Ms Keates added: “A teacher from one school actually reported to us that it had taken so long he’d been told to cut his breaktime to accommodate the meet and greet, so that his lessons could actually start on time.”

This type of practice had become more common, she went on, in a climate encouraged by many school leaders, in which “the pupil’s view is often given more weight” than that of teachers.

The #shakeyhandgang and #shakyhandgang hashtags, started by behaviour expert Paul Dix, have been used by teachers to share their experiences of taking up Mr Dix’s pledge to personally welcome their learners into the classroom each day.
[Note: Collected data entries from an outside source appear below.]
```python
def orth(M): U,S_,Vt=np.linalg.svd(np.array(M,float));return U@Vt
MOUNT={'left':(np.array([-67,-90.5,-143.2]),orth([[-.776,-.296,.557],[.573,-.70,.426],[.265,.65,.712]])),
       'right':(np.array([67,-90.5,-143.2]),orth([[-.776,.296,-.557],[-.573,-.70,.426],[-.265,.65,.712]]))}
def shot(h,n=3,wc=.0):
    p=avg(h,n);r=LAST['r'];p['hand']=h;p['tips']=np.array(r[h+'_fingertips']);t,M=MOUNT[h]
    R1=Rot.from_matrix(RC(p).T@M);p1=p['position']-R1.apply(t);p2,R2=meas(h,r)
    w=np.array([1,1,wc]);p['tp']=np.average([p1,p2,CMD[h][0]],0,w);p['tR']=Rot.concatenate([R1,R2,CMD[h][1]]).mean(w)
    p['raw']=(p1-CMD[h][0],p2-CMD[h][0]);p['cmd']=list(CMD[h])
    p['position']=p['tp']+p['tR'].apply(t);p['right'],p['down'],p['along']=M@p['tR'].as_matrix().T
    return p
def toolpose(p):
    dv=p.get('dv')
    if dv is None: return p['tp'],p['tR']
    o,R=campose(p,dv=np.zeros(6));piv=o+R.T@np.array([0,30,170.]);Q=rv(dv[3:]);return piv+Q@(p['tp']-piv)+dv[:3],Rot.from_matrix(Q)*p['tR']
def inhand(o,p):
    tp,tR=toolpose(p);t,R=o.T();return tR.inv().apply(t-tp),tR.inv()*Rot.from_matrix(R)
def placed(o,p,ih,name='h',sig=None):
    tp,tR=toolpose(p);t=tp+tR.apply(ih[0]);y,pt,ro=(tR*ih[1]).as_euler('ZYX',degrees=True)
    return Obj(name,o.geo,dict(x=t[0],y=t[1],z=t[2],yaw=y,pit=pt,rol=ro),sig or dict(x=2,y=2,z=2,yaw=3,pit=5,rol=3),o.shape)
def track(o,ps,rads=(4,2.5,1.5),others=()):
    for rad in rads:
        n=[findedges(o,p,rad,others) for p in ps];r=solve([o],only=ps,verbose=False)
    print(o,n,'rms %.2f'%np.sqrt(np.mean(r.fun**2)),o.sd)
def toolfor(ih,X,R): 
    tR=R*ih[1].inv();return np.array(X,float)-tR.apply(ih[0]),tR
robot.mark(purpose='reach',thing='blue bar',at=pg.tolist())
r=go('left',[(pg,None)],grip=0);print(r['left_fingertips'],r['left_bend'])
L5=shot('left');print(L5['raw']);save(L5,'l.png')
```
One teacher who advocates the practice, Mike Power, tweeted this week that he was “staggered by the lack of understanding shown by some”.

The practice has in the past been advocated in England as a way of improving the exam results of disadvantaged pupils.

A video of US teacher Jerusha Willenborg – in which she goes through the preferred greetings of every child in her class, including clapping, dancing and finger-clicking – has had nearly 7 million views since November 2017.